Елена почувствовала: Семёна смутило, что он снова произнёс слово «польза»; резко встряхнул ременной упряжью, зачем-то поторапливая лошадей, хотя уже подъезжали к охотниковским лавке и кладовым.
Приказчик Пшеничный жил тут же, на втором этаже, с женой Екатериной и двумя маленькими детьми. Выбежал в белой не заправленной рубахе навстречу хозяину, неуверенно протянул ему руку, неестественной улыбкой скрадывая заспанный вид полного румяного лица.
— Пошто лавка всё ещё не открыта? — на ходу и по обыкновению крепко пожал руку приказчика Семён, распахивая дверь в сени.
— Так ить… уже, Семён Иванович… сей миг, — собирал в кучу слова растерянный, но хитрый, многоопытный Иван, подмигивая работнику подростку Сашке, чтобы открыл ставни с улицы.
— Фляги сгружай, кули… Чего попёрся за мной? — сурово, но тихо сказал Семён, скрываясь за обитыми войлоком массивными дверями.

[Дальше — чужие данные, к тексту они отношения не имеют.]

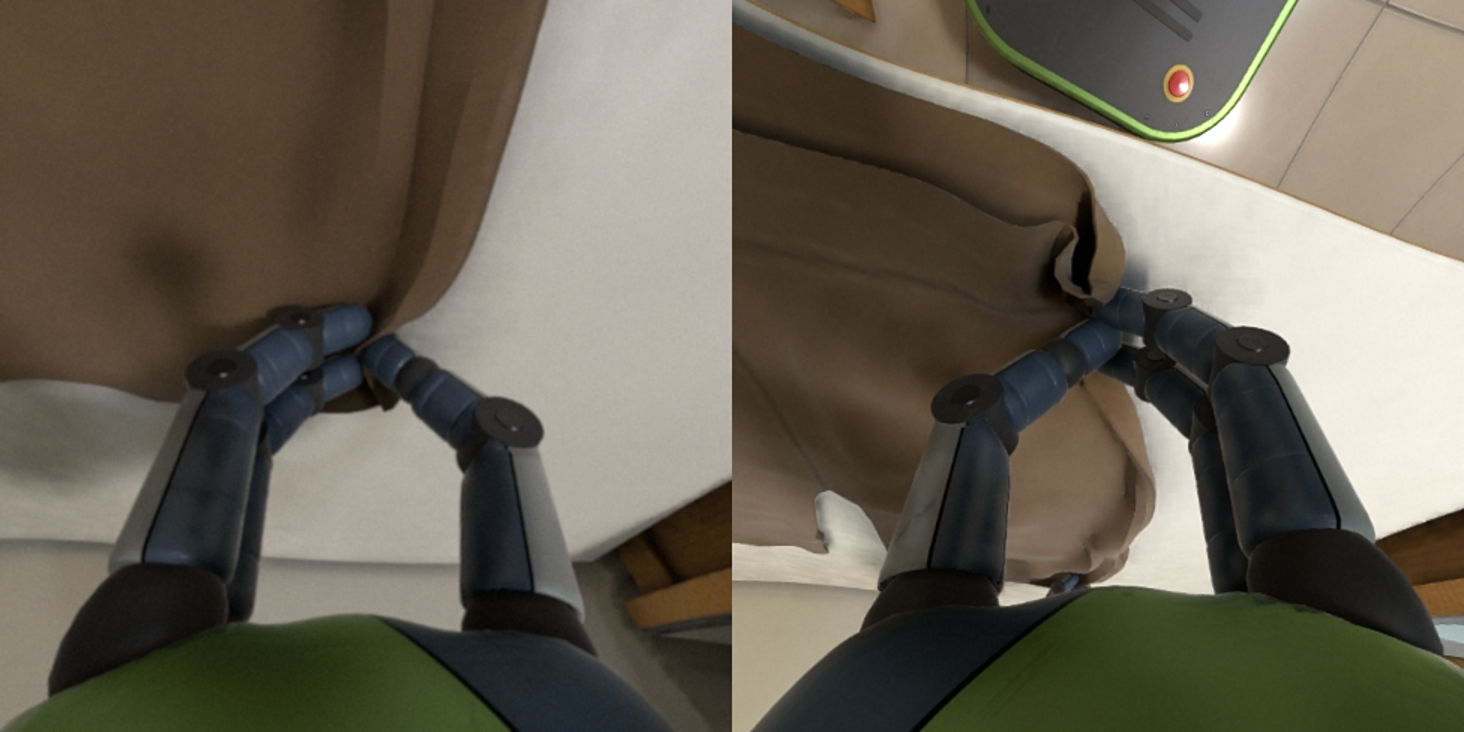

— Сей миг, Семён Иванович, — вертелся и явно не знал, куда же идти или бежать Иван, задержавшись в дверном проёме. Почесал пальцем в своей разлохмаченной маленькой голове. Зачем-то крикнул хозяину: — Не извольте волноваться, Семён Иванович. У нас усё в ажуре! Эй, Митька, Петька, Кузьмич! — скликал он работников; они с заспанными лицами вылезали из пристройки.
Семён, казалось, забыл о жене. Сел за большой дубовый стол с верхом из потёртого сукна, заляпанного чернилами и сургучом, вынул из обитой медью кассы толстую, с замусоленными уголками страниц приходно-расходную книгу, стал внимательно читать, шевеля губами и двигая бровями. Его загорелое худое лицо стало неприступно холодным. Елена со стороны поглядывала на него, не вмешивалась. До самого обеда Семён вместе с Пшеничным проверял бухгалтерские бумаги, громко стучали костяшками старых, черновато блестевших от частого употребления счётов.